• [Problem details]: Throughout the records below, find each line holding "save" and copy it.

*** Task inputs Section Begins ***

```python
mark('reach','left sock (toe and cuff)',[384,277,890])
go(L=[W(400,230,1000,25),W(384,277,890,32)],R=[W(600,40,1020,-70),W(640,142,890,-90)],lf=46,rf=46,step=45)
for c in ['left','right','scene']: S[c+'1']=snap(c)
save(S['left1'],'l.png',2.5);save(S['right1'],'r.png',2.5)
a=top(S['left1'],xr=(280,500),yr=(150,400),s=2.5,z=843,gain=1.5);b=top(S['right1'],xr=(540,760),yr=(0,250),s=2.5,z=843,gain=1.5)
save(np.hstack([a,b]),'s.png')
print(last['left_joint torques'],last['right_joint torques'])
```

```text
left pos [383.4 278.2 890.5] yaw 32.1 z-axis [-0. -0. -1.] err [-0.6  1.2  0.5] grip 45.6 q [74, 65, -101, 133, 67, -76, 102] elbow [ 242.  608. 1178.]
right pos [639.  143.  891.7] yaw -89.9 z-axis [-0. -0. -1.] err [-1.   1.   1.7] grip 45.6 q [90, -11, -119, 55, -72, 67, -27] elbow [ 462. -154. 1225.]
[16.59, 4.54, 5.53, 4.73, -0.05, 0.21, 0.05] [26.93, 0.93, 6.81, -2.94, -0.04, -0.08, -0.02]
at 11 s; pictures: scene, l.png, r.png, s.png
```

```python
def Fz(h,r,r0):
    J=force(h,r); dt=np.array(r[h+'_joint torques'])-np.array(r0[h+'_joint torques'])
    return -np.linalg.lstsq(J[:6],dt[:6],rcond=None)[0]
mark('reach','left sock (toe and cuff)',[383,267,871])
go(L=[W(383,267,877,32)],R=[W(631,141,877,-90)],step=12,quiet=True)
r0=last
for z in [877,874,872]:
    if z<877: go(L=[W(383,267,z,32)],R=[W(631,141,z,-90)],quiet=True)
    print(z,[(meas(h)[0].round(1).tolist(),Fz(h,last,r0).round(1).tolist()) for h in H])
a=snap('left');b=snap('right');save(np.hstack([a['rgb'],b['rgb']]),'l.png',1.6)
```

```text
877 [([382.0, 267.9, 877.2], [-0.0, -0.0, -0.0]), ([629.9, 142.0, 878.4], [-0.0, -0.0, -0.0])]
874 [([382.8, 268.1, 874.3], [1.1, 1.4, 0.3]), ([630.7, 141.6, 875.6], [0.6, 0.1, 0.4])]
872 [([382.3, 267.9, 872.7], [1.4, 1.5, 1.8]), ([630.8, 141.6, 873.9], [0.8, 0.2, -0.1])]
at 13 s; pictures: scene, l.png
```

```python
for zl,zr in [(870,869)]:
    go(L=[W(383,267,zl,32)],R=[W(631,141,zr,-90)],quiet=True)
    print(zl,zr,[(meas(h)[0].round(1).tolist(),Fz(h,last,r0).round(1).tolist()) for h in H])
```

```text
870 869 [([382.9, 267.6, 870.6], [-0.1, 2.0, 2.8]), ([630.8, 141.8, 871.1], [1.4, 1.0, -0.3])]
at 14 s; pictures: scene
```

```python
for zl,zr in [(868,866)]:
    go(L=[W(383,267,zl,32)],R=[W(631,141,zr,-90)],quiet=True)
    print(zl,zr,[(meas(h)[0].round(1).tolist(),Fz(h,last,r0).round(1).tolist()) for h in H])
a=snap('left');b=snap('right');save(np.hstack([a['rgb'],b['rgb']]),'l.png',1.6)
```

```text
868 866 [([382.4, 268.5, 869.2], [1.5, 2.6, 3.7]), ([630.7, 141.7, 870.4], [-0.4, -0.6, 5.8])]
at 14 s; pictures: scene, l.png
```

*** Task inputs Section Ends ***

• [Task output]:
save(S['left1'],'l.png',2.5);save(S['right1'],'r.png',2.5)
save(np.hstack([a,b]),'s.png')
a=snap('left');b=snap('right');save(np.hstack([a['rgb'],b['rgb']]),'l.png',1.6)
a=snap('left');b=snap('right');save(np.hstack([a['rgb'],b['rgb']]),'l.png',1.6)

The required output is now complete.